Disunity is an attitude that has a natural inclination to spread, and the lack of common purpose between William and me seems to have infected the servants. I have had many talks with Miss
Falloon about the petty squabbles and feuds among the women in particular. The garden staff are seldom at fault, but the laundry women and maids rarely seem to have their minds on work, and there is persistent pilfering in the kitchens. Jane came to me in private and gave an opinion that Miss Falloon plays favourites, and that too many we employ inside come from the same local homes. In the past this was because of William’s loyalty to those families associated with the building of The Camp, but it has led to assumptions of preference, and even to indolence. My own observation supports Jane, so I went through all the household names with Miss Falloon and consequently sent away the Murray sisters and Becky Lefroy. All three are flirts and chatterboxes. Becky burst into tears before me, but when I wouldn’t relent flounced out, quite the lady. Young women these days think much is due to them no matter what their station in life.

It has been more difficult to detect disloyalty among the kitchen staff, but we know that some have been stealing tinned goods for their families and even perhaps selling them to acquaintances. At my instruction, Miss Falloon and Jane made an inspection of the servants’ rooms, and a quantity of stuff was found, along with a fine pair of London boots that William has never worn, and embroidered cushion covers that were gifts to Eliza Larnach from a Dunedin supplier to The Camp. As a consequence of all this tiresome and unpleasant investigation, another woman, and Morton de Joux from the stables, have been sent packing without any testimonial, and there is a certain sullenness among some of the remaining staff. William complains of waste and expense but
has done not much to diminish them, and shows little interest now when I talk to him of household matters. Dougie, in contrast, is entirely sympathetic.

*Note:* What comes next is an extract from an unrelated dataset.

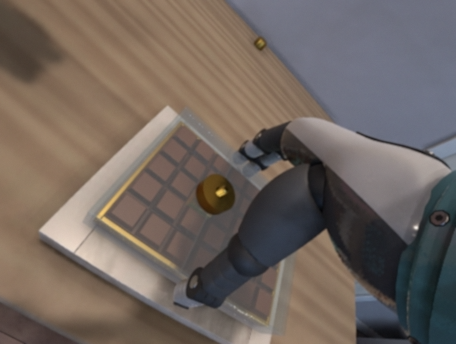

I find to be in love is a sentence on all other friends, and that is especially so because of the secrecy Dougie and I must maintain. I recognise in myself some drawing back from those who were closest to me here, Bessie Hocken especially. It is not just a matter of with whom I wish to spend time, or even a lesser need for other confidants now that Dougie and I are so close in all things. It is also, I must confess, a fear that I might reveal too much, and a guilt that my life now would be repugnant to them if they knew it fully. But they could not, of course, know it fully. Only Dougie and I understand where we stand and why. Only we can judge what is justifiable for love.

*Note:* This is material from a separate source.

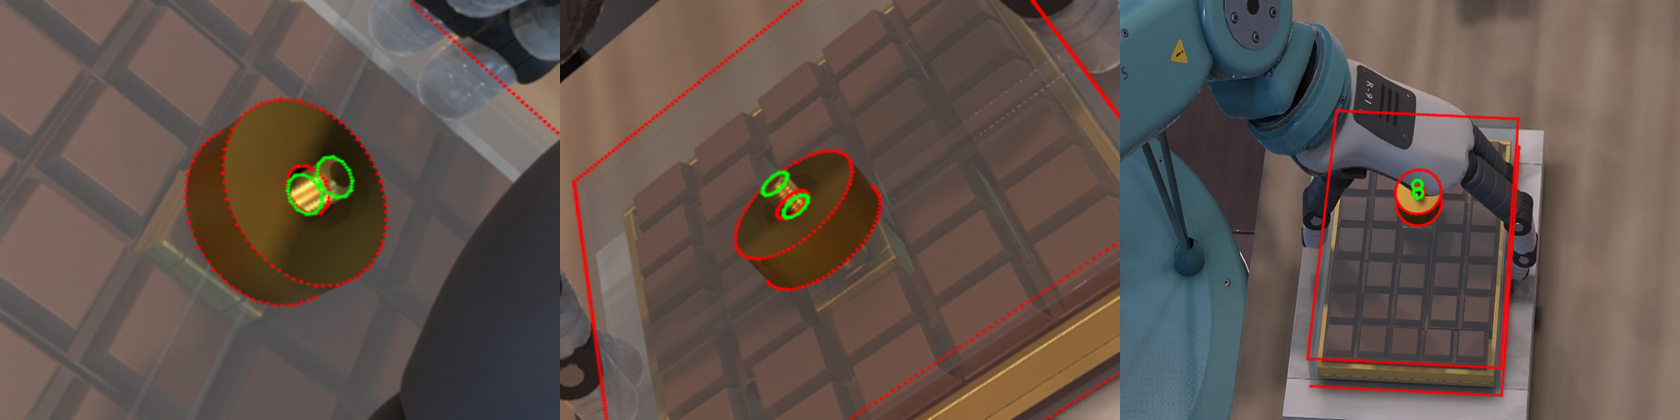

Whether it is my sensitive conscience, or a reality, I have a feeling that Bessie has some inkling of how things now are with Dougie and me, and, if so, where else has an undertow of gossip and aspersion been sapping? The gradual withdrawal may not be all on my own side. Bessie has not made any open reference, or enquiry, but things are not the same between us. Twice she has found reason, or excuse, not to come to The Camp. I am not invited to her house as often as before and when we do meet there seems some slight measure of reserve.

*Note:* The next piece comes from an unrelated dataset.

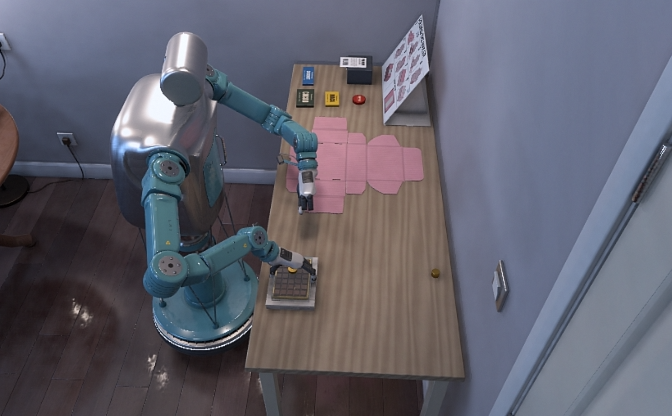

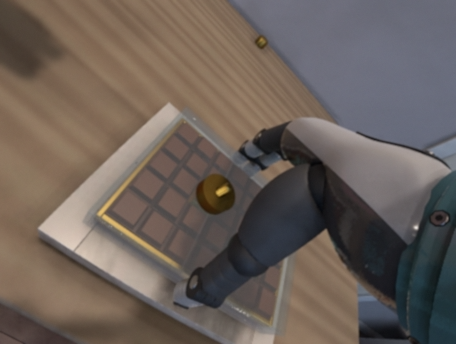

At the recitations and musical evening held at Oaklands, when we were talking of the praise given to Frances Hodgkins in the
Triad
magazine, Bessie told me of the continuing gossip concerning Grace Joel, another very promising young painter whose father
owned the Red Lion Brewery. ‘She has given herself to Girolamo Nerli,’ Bessie said. ‘It’s common knowledge and it will be the ruin of her career and acceptance in society.’ Both of us were acquainted with Nerli, who established the Otago Art Academy. He is an unconventional, talented man not long among us from his own country, whom I could quite see taking advantage of a young woman, but I didn’t say that.